The second witness in this session was María Eugenia Guzmán de Antequera, the widow of José de Jesús Antequera Antequera. As she explained, her husband was a lawyer, a student leader, Secretary General of the Communist Youth group and a founder of the UP. He served the UP as coordinator of public relations. In other words, he was in charge of managing the communications with other political groups, with other entities, with the Church, etc. In addition, they assigned him an essential task: coordinating the election campaign once the Party became official and a campaign had to be organized. In fact, at the moment he was assassinated, March 3, 1989, he was in charge of coordinating the second campaign in the 1990 elections.
“What I’m going to describe and what it cost us as people or as a family, was the same thing that happened to more than 3,000 people that were murdered selectively during the existence of the UP. From the moment the UP was formed, once the election campaign started, what started for us as victims was a very organized, selective killing spree, practically a list of people they were killing every day, just for belonging to the UP. Of course this event and our connection with the movement was terrifying because we were constantly attending funerals and physically seeing our people’s pain, on the television and on the radio,” she said.

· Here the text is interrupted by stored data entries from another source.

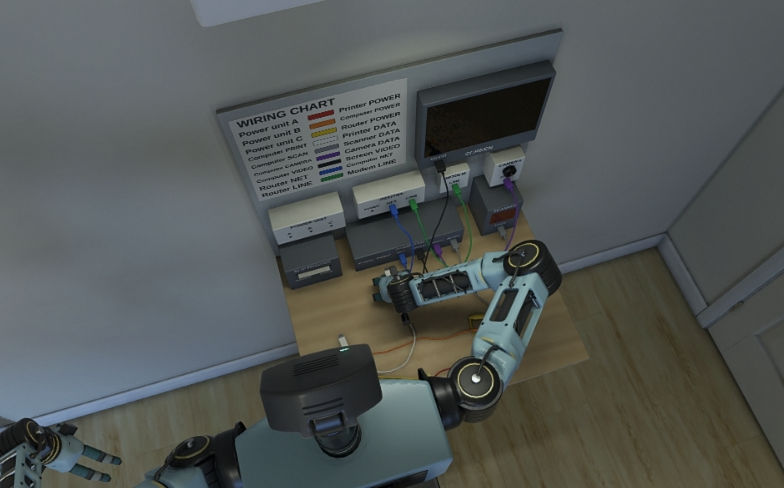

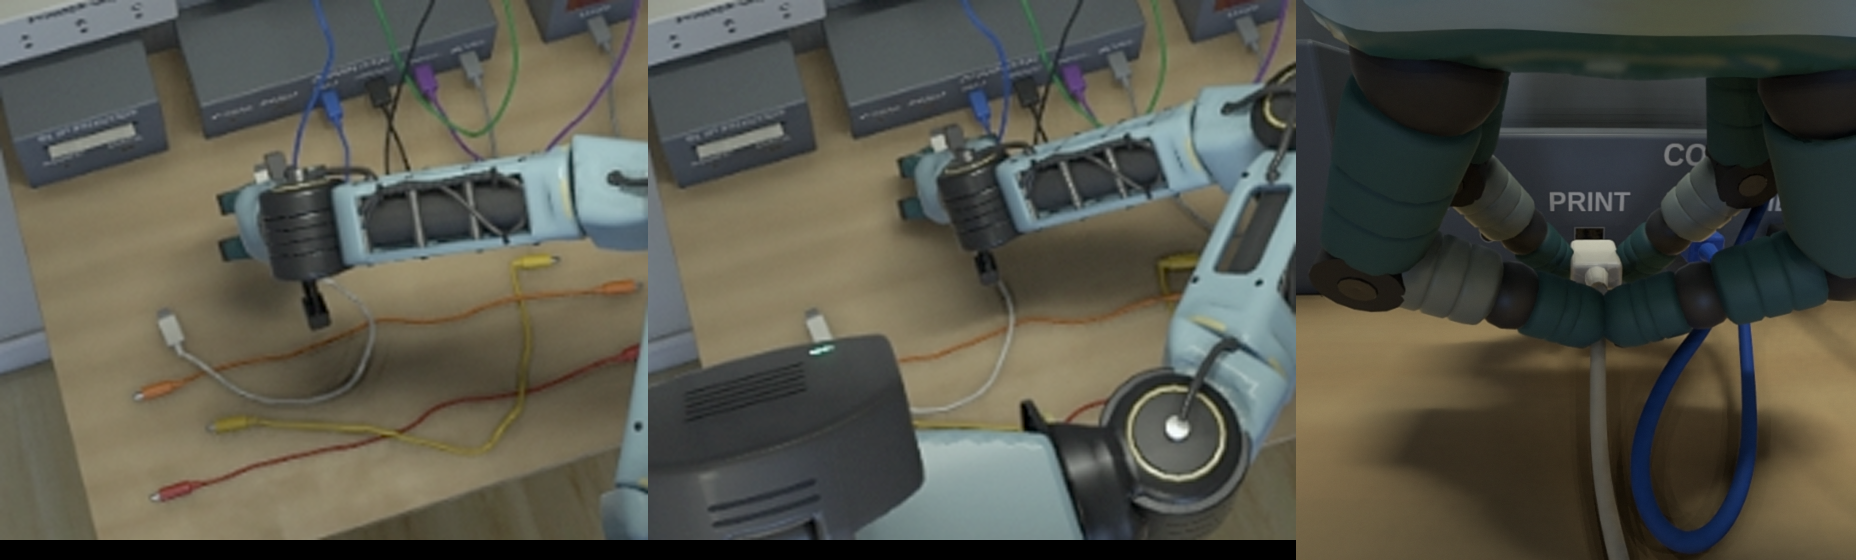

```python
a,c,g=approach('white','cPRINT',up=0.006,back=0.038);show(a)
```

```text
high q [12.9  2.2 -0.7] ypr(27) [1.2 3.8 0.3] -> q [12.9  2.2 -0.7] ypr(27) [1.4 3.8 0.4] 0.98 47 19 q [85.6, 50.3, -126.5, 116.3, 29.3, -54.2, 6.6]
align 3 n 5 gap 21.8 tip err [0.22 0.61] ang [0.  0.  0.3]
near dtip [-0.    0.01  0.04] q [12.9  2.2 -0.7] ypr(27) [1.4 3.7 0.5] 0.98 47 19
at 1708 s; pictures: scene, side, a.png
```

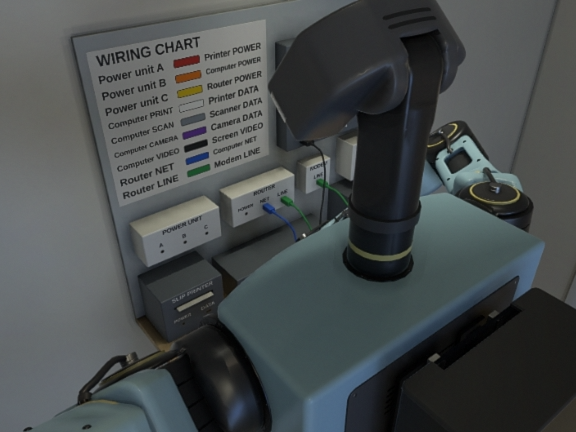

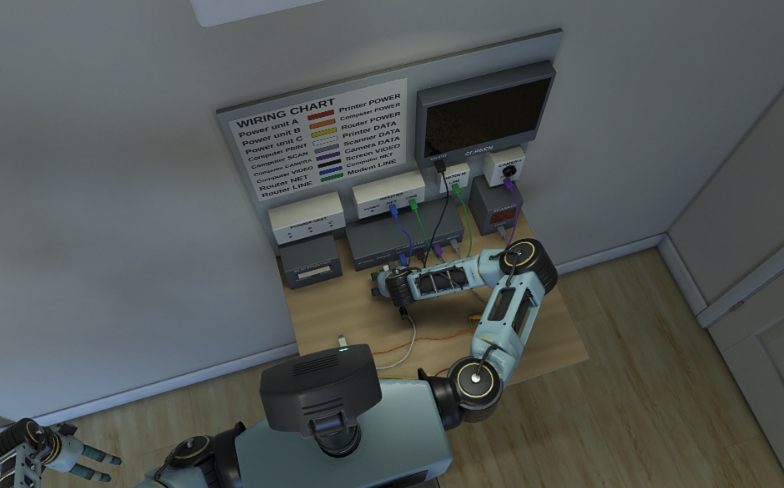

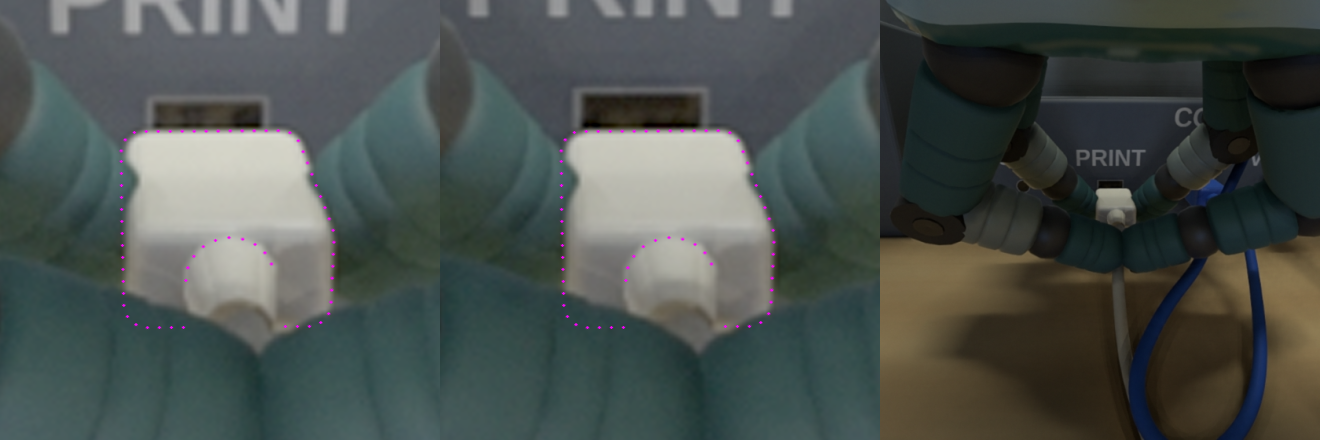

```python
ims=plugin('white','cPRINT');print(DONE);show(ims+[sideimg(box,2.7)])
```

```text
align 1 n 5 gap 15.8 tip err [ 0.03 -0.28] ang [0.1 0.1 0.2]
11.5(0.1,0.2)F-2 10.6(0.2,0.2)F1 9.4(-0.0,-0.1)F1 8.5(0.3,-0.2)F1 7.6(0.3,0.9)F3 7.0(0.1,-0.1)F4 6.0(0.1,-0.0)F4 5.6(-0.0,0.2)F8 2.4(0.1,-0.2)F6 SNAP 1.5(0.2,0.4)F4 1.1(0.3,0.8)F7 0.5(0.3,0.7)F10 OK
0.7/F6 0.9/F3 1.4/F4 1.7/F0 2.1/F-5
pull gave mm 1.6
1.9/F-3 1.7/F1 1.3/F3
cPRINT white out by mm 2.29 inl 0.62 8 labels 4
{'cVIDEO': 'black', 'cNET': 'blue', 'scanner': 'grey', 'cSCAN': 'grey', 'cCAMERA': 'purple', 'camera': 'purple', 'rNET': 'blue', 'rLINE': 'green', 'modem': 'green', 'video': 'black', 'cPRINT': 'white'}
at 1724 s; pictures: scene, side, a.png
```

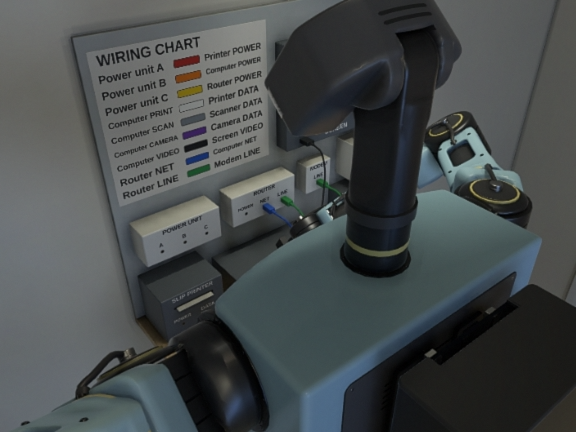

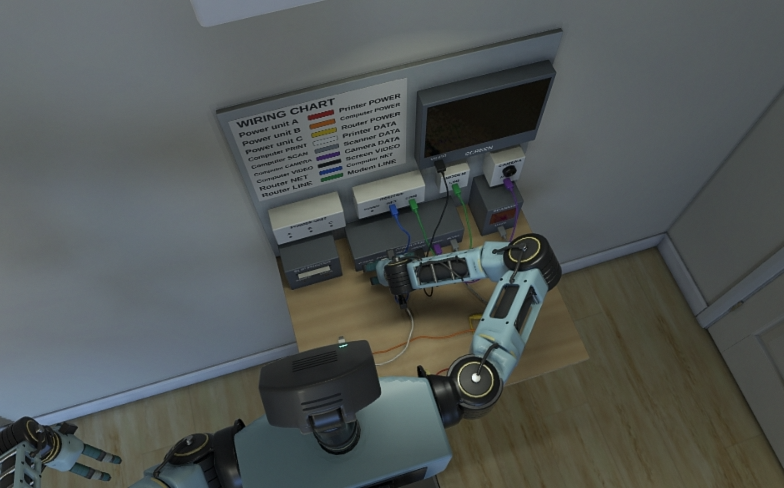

María Eugenia Guzmán admitted that they were certain that their names were on “the list”, until the day finally came, at El Dorado airport, at 3:45 in the afternoon. Her husband was murdered by machine gun fire, in spite of the fact that he was protected by bodyguards employed by the DAS[1]. She said that it was so obvious what was going to happen to them; in the morning of the day of the murder, Antequera had complained in a nationally circulated magazine, with names and surnames, that 720 people had already been murdered. When the magazine came out, José Antequera would be killing no. 721.
“Those threats reached us as a family and they were constant. Messages (condolences) arrived at our house, expressions of sympathy that are sent in Colombia when someone has died. We received wreaths of flowers that people send to funerals, they painted our front door with a black cross, they put a bomb in the building where we were living, and they also placed a bomb in his (her husband’s) office, and a person was killed. All of that happened before José was assassinated. There were too many threats, too many terrors suffered by our children for the simple fact that there were bodyguards at our front door, DAS agents who had to stay there day and night. It concentrated the fear into our souls, and was an intrinsic part of our daily lives,” she said.
This is how the first day ended of the four days in which the IDH Court will hear the victims and put together the necessary materials to make a thoroughgoing decision in a case that has been under the shadow of uncertainly and legal controversy for nearly three decades.
[1] Colombia’s Administrative Department of Security, abolished in 2011.